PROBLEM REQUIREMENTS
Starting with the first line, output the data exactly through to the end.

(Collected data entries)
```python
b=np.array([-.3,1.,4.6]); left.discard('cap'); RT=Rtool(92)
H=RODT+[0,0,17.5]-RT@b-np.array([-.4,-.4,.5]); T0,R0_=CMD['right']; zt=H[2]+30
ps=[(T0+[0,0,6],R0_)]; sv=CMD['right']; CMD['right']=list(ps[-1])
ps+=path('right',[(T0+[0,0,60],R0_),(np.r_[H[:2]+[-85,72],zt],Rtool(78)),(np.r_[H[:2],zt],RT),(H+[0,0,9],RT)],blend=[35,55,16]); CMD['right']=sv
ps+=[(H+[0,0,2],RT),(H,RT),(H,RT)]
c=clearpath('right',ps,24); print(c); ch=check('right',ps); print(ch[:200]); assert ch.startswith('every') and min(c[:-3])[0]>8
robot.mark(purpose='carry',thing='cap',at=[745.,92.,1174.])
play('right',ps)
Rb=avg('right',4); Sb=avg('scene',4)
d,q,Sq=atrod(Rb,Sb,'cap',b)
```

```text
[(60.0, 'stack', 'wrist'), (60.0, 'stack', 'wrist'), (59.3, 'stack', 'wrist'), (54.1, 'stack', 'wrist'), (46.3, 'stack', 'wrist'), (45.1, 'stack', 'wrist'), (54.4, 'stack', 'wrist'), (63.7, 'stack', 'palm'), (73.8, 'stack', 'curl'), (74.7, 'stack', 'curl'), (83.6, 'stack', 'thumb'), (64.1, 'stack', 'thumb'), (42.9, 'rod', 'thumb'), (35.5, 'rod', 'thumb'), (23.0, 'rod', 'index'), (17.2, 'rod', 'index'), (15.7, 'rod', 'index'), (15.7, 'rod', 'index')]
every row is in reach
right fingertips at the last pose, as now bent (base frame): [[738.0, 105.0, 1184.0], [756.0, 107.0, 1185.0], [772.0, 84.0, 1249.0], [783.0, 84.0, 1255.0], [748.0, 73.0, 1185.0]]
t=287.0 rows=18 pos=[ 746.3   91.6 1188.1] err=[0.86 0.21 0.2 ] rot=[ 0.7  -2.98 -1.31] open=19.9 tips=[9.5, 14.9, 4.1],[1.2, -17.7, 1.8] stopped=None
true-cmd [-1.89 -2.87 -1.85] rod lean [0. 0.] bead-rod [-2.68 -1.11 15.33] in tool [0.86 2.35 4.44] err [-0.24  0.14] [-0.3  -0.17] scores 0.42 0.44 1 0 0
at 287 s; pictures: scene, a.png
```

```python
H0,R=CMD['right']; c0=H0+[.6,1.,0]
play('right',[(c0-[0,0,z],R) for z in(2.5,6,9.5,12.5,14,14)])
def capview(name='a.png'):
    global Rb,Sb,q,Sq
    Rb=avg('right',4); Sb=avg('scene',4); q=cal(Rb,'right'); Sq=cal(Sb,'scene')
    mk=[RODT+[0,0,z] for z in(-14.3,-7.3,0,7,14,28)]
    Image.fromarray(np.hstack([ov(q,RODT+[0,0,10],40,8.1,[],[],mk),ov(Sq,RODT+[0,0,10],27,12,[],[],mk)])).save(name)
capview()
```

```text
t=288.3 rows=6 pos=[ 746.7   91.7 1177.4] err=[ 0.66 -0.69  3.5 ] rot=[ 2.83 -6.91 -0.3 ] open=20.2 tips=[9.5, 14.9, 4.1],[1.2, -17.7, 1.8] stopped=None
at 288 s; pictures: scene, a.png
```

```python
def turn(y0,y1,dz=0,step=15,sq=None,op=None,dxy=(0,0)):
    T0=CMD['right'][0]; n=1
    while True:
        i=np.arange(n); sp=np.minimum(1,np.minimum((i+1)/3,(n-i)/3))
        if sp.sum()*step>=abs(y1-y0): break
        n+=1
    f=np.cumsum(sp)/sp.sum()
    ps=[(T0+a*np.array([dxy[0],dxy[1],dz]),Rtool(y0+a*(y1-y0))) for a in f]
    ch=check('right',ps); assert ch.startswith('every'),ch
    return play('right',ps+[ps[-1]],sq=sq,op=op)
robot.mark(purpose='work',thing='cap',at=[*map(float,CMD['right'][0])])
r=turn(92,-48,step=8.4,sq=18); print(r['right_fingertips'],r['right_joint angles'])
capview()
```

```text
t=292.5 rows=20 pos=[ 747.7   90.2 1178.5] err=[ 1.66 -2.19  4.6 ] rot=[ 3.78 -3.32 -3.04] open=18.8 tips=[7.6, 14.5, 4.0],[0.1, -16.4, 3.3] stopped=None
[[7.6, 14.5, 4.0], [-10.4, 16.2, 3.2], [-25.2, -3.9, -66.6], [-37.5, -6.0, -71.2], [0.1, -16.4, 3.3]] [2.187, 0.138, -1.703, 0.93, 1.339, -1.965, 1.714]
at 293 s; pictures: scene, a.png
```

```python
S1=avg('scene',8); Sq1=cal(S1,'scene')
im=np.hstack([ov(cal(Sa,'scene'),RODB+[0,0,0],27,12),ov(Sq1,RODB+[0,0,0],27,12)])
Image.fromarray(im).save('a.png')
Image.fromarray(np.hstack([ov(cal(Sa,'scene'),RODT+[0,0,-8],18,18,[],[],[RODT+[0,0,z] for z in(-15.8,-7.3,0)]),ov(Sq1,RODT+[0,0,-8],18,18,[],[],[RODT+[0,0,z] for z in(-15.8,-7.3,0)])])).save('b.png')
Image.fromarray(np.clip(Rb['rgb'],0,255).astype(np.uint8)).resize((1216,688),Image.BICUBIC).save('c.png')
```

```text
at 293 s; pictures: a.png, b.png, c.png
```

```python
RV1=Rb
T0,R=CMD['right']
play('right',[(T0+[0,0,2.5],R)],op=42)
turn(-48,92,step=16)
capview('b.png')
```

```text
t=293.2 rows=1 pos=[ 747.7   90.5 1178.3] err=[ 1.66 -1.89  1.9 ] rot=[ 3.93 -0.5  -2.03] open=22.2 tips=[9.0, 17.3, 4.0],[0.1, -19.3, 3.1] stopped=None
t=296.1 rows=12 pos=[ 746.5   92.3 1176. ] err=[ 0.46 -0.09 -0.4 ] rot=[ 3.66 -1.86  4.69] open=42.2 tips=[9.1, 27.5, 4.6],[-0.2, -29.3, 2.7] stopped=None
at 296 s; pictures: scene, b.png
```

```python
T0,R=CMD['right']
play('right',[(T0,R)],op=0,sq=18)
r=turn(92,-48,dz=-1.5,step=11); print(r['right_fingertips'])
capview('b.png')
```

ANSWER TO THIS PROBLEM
```python
b=np.array([-.3,1.,4.6]); left.discard('cap'); RT=Rtool(92)
H=RODT+[0,0,17.5]-RT@b-np.array([-.4,-.4,.5]); T0,R0_=CMD['right']; zt=H[2]+30
ps=[(T0+[0,0,6],R0_)]; sv=CMD['right']; CMD['right']=list(ps[-1])
ps+=path('right',[(T0+[0,0,60],R0_),(np.r_[H[:2]+[-85,72],zt],Rtool(78)),(np.r_[H[:2],zt],RT),(H+[0,0,9],RT)],blend=[35,55,16]); CMD['right']=sv
ps+=[(H+[0,0,2],RT),(H,RT),(H,RT)]
c=clearpath('right',ps,24); print(c); ch=check('right',ps); print(ch[:200]); assert ch.startswith('every') and min(c[:-3])[0]>8
robot.mark(purpose='carry',thing='cap',at=[745.,92.,1174.])
play('right',ps)
Rb=avg('right',4); Sb=avg('scene',4)
d,q,Sq=atrod(Rb,Sb,'cap',b)
```

```text
[(60.0, 'stack', 'wrist'), (60.0, 'stack', 'wrist'), (59.3, 'stack', 'wrist'), (54.1, 'stack', 'wrist'), (46.3, 'stack', 'wrist'), (45.1, 'stack', 'wrist'), (54.4, 'stack', 'wrist'), (63.7, 'stack', 'palm'), (73.8, 'stack', 'curl'), (74.7, 'stack', 'curl'), (83.6, 'stack', 'thumb'), (64.1, 'stack', 'thumb'), (42.9, 'rod', 'thumb'), (35.5, 'rod', 'thumb'), (23.0, 'rod', 'index'), (17.2, 'rod', 'index'), (15.7, 'rod', 'index'), (15.7, 'rod', 'index')]
every row is in reach
right fingertips at the last pose, as now bent (base frame): [[738.0, 105.0, 1184.0], [756.0, 107.0, 1185.0], [772.0, 84.0, 1249.0], [783.0, 84.0, 1255.0], [748.0, 73.0, 1185.0]]
t=287.0 rows=18 pos=[ 746.3   91.6 1188.1] err=[0.86 0.21 0.2 ] rot=[ 0.7  -2.98 -1.31] open=19.9 tips=[9.5, 14.9, 4.1],[1.2, -17.7, 1.8] stopped=None
true-cmd [-1.89 -2.87 -1.85] rod lean [0. 0.] bead-rod [-2.68 -1.11 15.33] in tool [0.86 2.35 4.44] err [-0.24  0.14] [-0.3  -0.17] scores 0.42 0.44 1 0 0
at 287 s; pictures: scene, a.png
```

```python
H0,R=CMD['right']; c0=H0+[.6,1.,0]
play('right',[(c0-[0,0,z],R) for z in(2.5,6,9.5,12.5,14,14)])
def capview(name='a.png'):
    global Rb,Sb,q,Sq
    Rb=avg('right',4); Sb=avg('scene',4); q=cal(Rb,'right'); Sq=cal(Sb,'scene')
    mk=[RODT+[0,0,z] for z in(-14.3,-7.3,0,7,14,28)]
    Image.fromarray(np.hstack([ov(q,RODT+[0,0,10],40,8.1,[],[],mk),ov(Sq,RODT+[0,0,10],27,12,[],[],mk)])).save(name)
capview()
```

```text
t=288.3 rows=6 pos=[ 746.7   91.7 1177.4] err=[ 0.66 -0.69  3.5 ] rot=[ 2.83 -6.91 -0.3 ] open=20.2 tips=[9.5, 14.9, 4.1],[1.2, -17.7, 1.8] stopped=None
at 288 s; pictures: scene, a.png
```

```python
def turn(y0,y1,dz=0,step=15,sq=None,op=None,dxy=(0,0)):
    T0=CMD['right'][0]; n=1
    while True:
        i=np.arange(n); sp=np.minimum(1,np.minimum((i+1)/3,(n-i)/3))
        if sp.sum()*step>=abs(y1-y0): break
        n+=1
    f=np.cumsum(sp)/sp.sum()
    ps=[(T0+a*np.array([dxy[0],dxy[1],dz]),Rtool(y0+a*(y1-y0))) for a in f]
    ch=check('right',ps); assert ch.startswith('every'),ch
    return play('right',ps+[ps[-1]],sq=sq,op=op)
robot.mark(purpose='work',thing='cap',at=[*map(float,CMD['right'][0])])
r=turn(92,-48,step=8.4,sq=18); print(r['right_fingertips'],r['right_joint angles'])
capview()
```

```text
t=292.5 rows=20 pos=[ 747.7   90.2 1178.5] err=[ 1.66 -2.19  4.6 ] rot=[ 3.78 -3.32 -3.04] open=18.8 tips=[7.6, 14.5, 4.0],[0.1, -16.4, 3.3] stopped=None
[[7.6, 14.5, 4.0], [-10.4, 16.2, 3.2], [-25.2, -3.9, -66.6], [-37.5, -6.0, -71.2], [0.1, -16.4, 3.3]] [2.187, 0.138, -1.703, 0.93, 1.339, -1.965, 1.714]
at 293 s; pictures: scene, a.png
```

```python
S1=avg('scene',8); Sq1=cal(S1,'scene')
im=np.hstack([ov(cal(Sa,'scene'),RODB+[0,0,0],27,12),ov(Sq1,RODB+[0,0,0],27,12)])
Image.fromarray(im).save('a.png')
Image.fromarray(np.hstack([ov(cal(Sa,'scene'),RODT+[0,0,-8],18,18,[],[],[RODT+[0,0,z] for z in(-15.8,-7.3,0)]),ov(Sq1,RODT+[0,0,-8],18,18,[],[],[RODT+[0,0,z] for z in(-15.8,-7.3,0)])])).save('b.png')
Image.fromarray(np.clip(Rb['rgb'],0,255).astype(np.uint8)).resize((1216,688),Image.BICUBIC).save('c.png')
```

```text
at 293 s; pictures: a.png, b.png, c.png
```

```python
RV1=Rb
T0,R=CMD['right']
play('right',[(T0+[0,0,2.5],R)],op=42)
turn(-48,92,step=16)
capview('b.png')
```

```text
t=293.2 rows=1 pos=[ 747.7   90.5 1178.3] err=[ 1.66 -1.89  1.9 ] rot=[ 3.93 -0.5  -2.03] open=22.2 tips=[9.0, 17.3, 4.0],[0.1, -19.3, 3.1] stopped=None
t=296.1 rows=12 pos=[ 746.5   92.3 1176. ] err=[ 0.46 -0.09 -0.4 ] rot=[ 3.66 -1.86  4.69] open=42.2 tips=[9.1, 27.5, 4.6],[-0.2, -29.3, 2.7] stopped=None
at 296 s; pictures: scene, b.png
```

```python
T0,R=CMD['right']
play('right',[(T0,R)],op=0,sq=18)
r=turn(92,-48,dz=-1.5,step=11); print(r['right_fingertips'])
capview('b.png')
```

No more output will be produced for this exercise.